We are currently on another long distance hike, and the third leg of our "triple crown", the Continental Divide Trail (the "CDT"). Come along with us if you can - if not in person then by following our grand adventure via our "posts from the trail".  Check out our Flickr Photos, which we'll update periodically, and see it through our eyes!

Our Credo...

"Success: To laugh often and much, to win the respect of intelligent people and the affection of children, to earn the appreciation of honest critics and endure the betrayal of false friends, to appreciate beauty, to find the best in others, to leave the world a bit better, whether by a healthy child, a garden patch, or a redeemed social condition; to know even one life has breathed easier because you have lived. This is to have succeeded!" ~Ralph Waldo Emerson

Journal July 6th – Pitamakan Pass

Thunderclouds darkened the morning sky. They came and went all day, adding drama to our crossing of Pitamakan Pass.

On our way up Cut Bank Valley, a trail crew just below Morning Star Lake was re-setting a footbridge, well two of them were anyway, while the other three were on a smoke break.

After Morning Star Lake, the trail switchbacks its way up towards Pitamakan Lake.

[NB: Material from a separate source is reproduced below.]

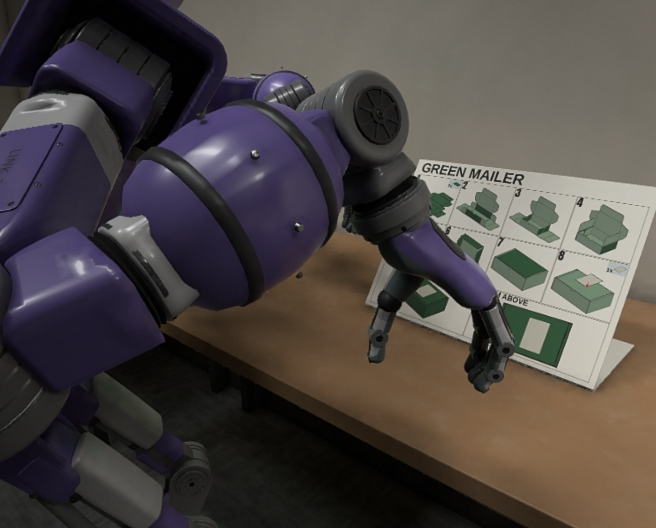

Patches of snow finally became a blanket of white with the trail hidden somewhere beneath. The intermediate destination was clear enough, we needed to climb a ridge to Pitamakan Lake, circle around it’s outlet and climb another ridge to rightly-named Lake of the Seven Winds. So we did, all on snow, all without benefit of trail. Coyote and moose tracks suggested some good ridge walking routes. From Lake of the Seven Winds the trail, free of snow and full of wildflowers, switchbacks up a very windy (of course) slope to the pass. Ironically, flowers on these high slopes and passes have a big head start from those in the lower forests still under snow and likely to be so for sometime yet.

Pitamakan Pass was very windy, just as it was in Sept 2003 when we last visited it during a 3 day hike. At that time we gazed down on Pitamakan Lake and at the valley beyond imagining the day when we would be hiking the CDT via that route. That day came – today, and it was much like we imagined – windy, tiring and exciting.

We started down the south side of Pitamakan Pass enjoying the views of Old Man Lake and the valley. High on a hillside we watched an Elk graze and hustled our way into Camp.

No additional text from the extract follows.